The record here shows that the sentencing court judge found that “because of the gravity of the offense and the strong factors against any possibility of rehabilitation, any one of the aggravating circumstances outweighs the mitigating circumstances.” (Emphasis added.) That weighing process does not comply with our teachings in Charboneau. The judge did not weigh all the mitigating factors against each of the aggravating factors; he weighed the mitigating factors against each aggravating factor plus “the gravity of the offense and the strong factors against any possibility of rehabilitation.” The court must weigh each of the aggravating circumstances and nothing else against all of the mitigating circumstances. Charboneau, 116 Idaho at 153, 774 P.2d at 333.

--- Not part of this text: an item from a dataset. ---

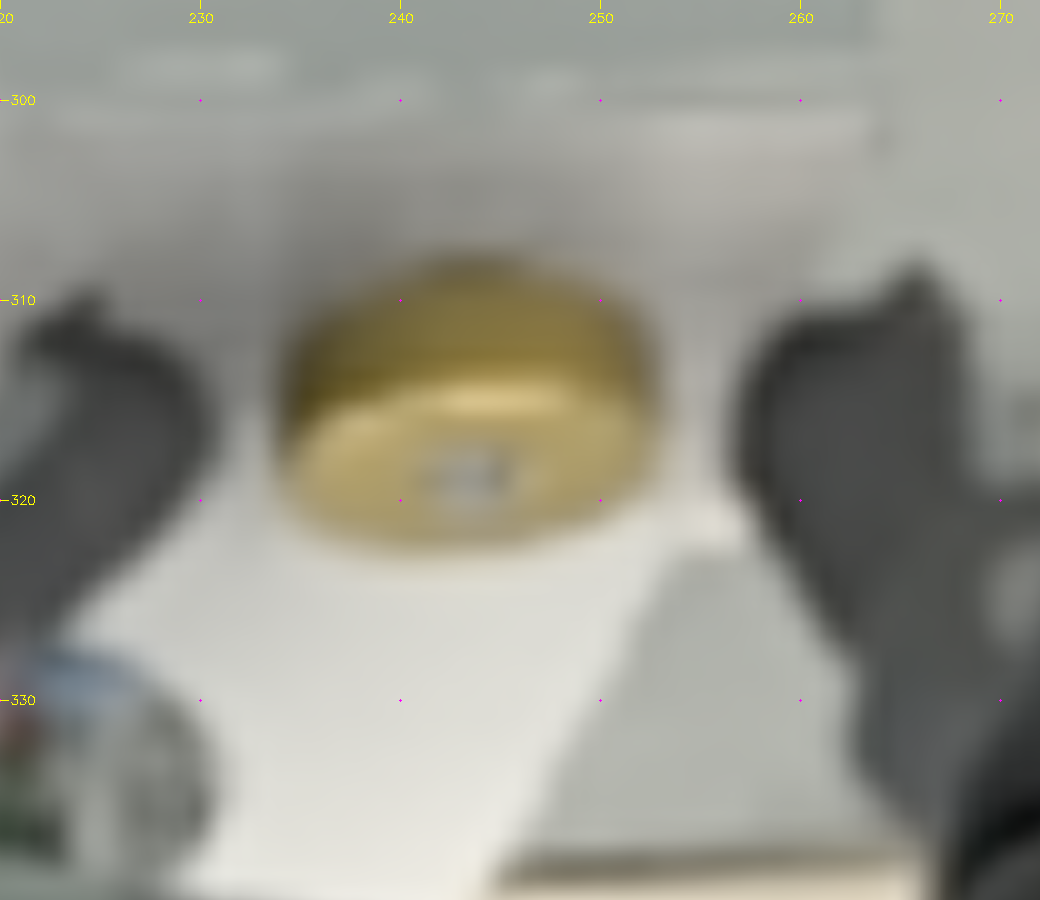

Additionally, the “gravity of the offense” is totally irrelevant in this context. The fact that first degree murder is the gravest offense is itself the reason the death penalty may be considered. Accordingly, the gravity of the offense cannot serve as an independent reason for imposing the death penalty. To justify the imposition of the death penalty there must be aggravating circumstances in addition to the gravity of the offense.
Ill
Beam’s sentence is clearly illegal under Charboneau and he properly and timely *866raised the issue in the I.C.R. 35 motion. I respectfully decline the honor of being party to the majority’s creation of a “death penalty exception” to I.C.R. 35, thus allowing a human being to be executed pursuant to a clearly illegal sentence.

. Further, the majority totally fails to discuss the portion of the forty-two day rule which limits its reach to those issues which are known or reasonably should be known. The district court made no finding as to whether the issue raised by Beam was known or should have been known by him. Even assuming arguendo that the statute is valid, it is impossible to conceive how the majority can dismiss the case as being untimely absent such a finding.